En la mayoría de los casos en que la Biblia se refiere a creer o a tener fe, podríamos emplear
cualquiera de las dos palabras indistintamente. La palabra hebrea que más se traduce como
"creer" en el Antiguo Testamento, según el Diccionario Expository de palabras bíblicas: "gira en
torno a los conceptos de convicción, fe y confianza; términos que en general son sinónimos.
Igualmente, en el Nuevo Testamento en la mayoría de los casos, los significados de ‘convicción’ y
‘fe’ son equivalentes" para la palabra griega que más frecuentemente se traduce como "fe".

Tal "semejanza" puede llevarnos a pensar que de hecho no hay ninguna diferencia entre los dos
conceptos. En realidad, la idea de que convicción y fe son esencialmente lo mismo es un principio
central del protestantismo, según el cual, para ser salvo basta "creer" en el nombre de Jesucristo.

Hechos 16 es un ejemplo del Nuevo Testamento que se cita para decir que creer es lo único
necesario para la salvación. El apóstol Pablo y su compañero Silas habían sido puestos en prisión
en la ciudad romana de Filipos, que actualmente pertenece a Grecia. Estando los dos orando y
cantando himnos a Dios a la medianoche, hubo un temblor de tierra que abrió todas las puertas de
la cárcel y soltó las cadenas de los prisioneros. El carcelero se despertó con la conmoción y pensó,
confundido, que todos los detenidos habían escapado. Estaba a punto de suicidarse porque sabía
que la evasión de los prisioneros bajo su guardia significaba su propia ejecución. PeroPablo detuvo
al hombre asegurándole que todos los prisioneros estaban allí. Extrañado por los hechos y
convencido de que Pablo poseía la verdad sobre la salvación, el carcelero "se precipitó adentro, y
temblando, se postró a los pies de Pablo y de Silas; y sacándolos, les dijo: Señores, ¿qué debo
hacer para ser salvo?" (Hechos 16:29-30).

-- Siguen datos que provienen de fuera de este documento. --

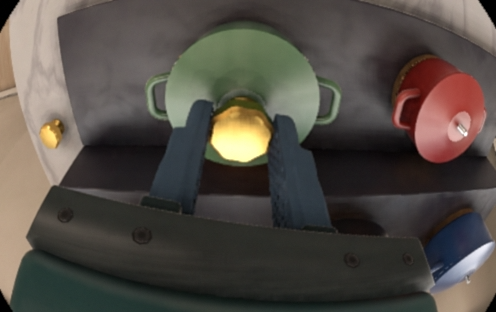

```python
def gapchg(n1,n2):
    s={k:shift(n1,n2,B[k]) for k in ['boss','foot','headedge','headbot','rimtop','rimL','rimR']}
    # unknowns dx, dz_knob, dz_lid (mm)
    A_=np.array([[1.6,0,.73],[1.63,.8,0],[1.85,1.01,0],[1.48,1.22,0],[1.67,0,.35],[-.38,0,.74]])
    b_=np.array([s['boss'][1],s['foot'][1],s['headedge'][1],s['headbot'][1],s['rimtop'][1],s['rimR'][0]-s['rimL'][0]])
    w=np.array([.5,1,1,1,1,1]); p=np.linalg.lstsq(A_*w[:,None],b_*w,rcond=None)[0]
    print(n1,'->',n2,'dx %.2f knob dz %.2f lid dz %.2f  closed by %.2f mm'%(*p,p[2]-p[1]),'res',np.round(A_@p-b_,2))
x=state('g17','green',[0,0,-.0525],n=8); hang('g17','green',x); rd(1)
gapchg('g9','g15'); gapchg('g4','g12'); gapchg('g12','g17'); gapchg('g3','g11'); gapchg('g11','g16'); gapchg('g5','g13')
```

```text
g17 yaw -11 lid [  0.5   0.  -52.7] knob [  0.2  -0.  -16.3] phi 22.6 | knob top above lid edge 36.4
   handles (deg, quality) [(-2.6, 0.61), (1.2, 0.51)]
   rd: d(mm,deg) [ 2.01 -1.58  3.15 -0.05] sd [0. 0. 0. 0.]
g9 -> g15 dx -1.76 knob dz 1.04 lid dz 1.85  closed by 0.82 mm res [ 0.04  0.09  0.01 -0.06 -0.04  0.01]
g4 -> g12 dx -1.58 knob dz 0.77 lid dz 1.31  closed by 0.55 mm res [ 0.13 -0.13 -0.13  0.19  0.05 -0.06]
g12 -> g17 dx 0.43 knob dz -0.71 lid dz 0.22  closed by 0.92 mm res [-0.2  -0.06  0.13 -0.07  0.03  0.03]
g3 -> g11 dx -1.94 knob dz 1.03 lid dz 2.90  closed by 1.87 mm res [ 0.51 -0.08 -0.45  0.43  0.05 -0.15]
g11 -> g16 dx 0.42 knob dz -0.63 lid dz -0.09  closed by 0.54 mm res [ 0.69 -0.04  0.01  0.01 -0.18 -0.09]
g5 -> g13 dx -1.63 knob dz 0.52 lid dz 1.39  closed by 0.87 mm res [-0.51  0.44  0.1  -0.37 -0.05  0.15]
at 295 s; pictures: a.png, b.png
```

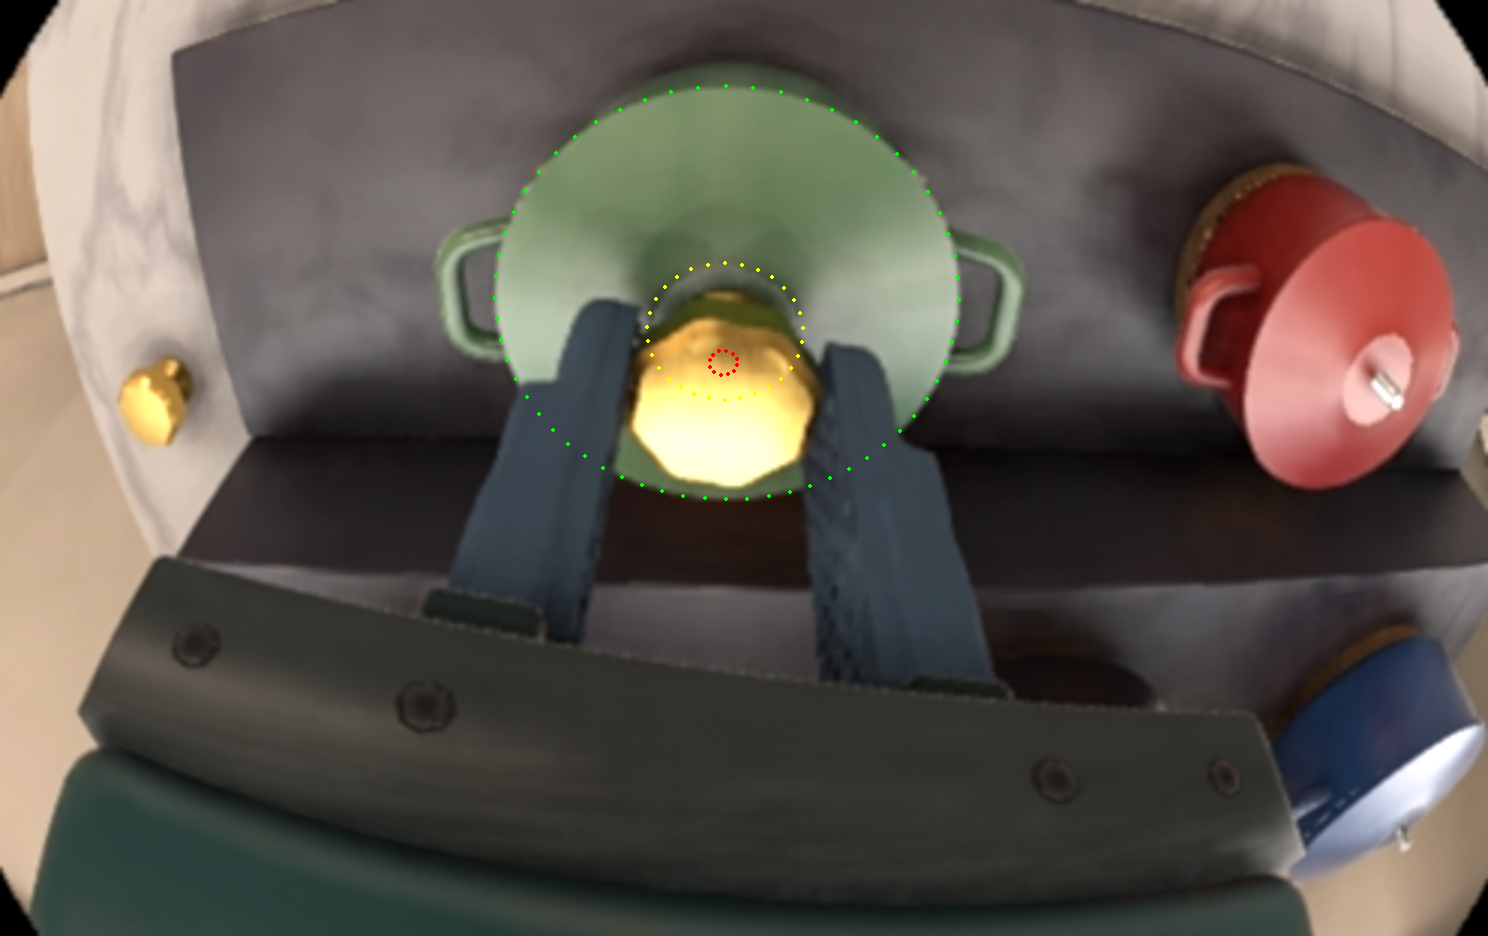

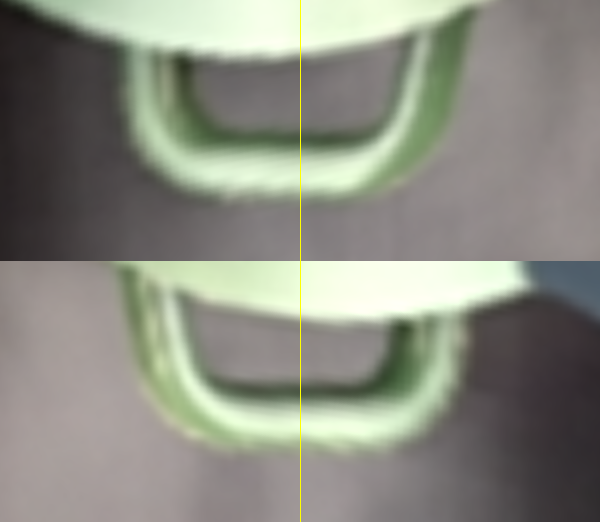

La respuesta fue: "Cree en el Señor Jesucristo, y serás salvo" (v. 31).

Basados en versículos como este, millones entre quienes se declaran cristianos, están seguros de
que si creen en el Señor Jesucristo, eso basta para la salvación. Incluso se burlan y llaman
"salvación por obras" la idea de que su creencia debe ir acompañada con pruebas tangibles de que
esta produzca alguna diferencia en su vida personal.

Lo anterior resalta una diferencia clave entre creer y tener fe. En muchos aspectos, creer es un acto
interior de reconocimiento mental o intelectual, mientras que la fe es la creencia en acción. Las dos
son necesarias, una sienta las bases para que la otra produzca nuestra reacción con fe ante el Dios
en quien creemos.

EL PASO SIGUIENTE

El apóstol Pablo escribió: "Sin fe es imposible agradar a Dios; porque es necesario que el que se
acerca a Dios crea que le hay, y que es galardonador de los que le buscan" (Hebreos 11:6). Este
pasaje describe una fe que trae dos requisitos. No solo hay que creer en la existencia de Dios, sino
que también es preciso entender que Él recompensa a quienes lo busquen con diligencia. Un
examen de estos dos elementos nos ayuda a ver la diferencia entre creer y tener fe.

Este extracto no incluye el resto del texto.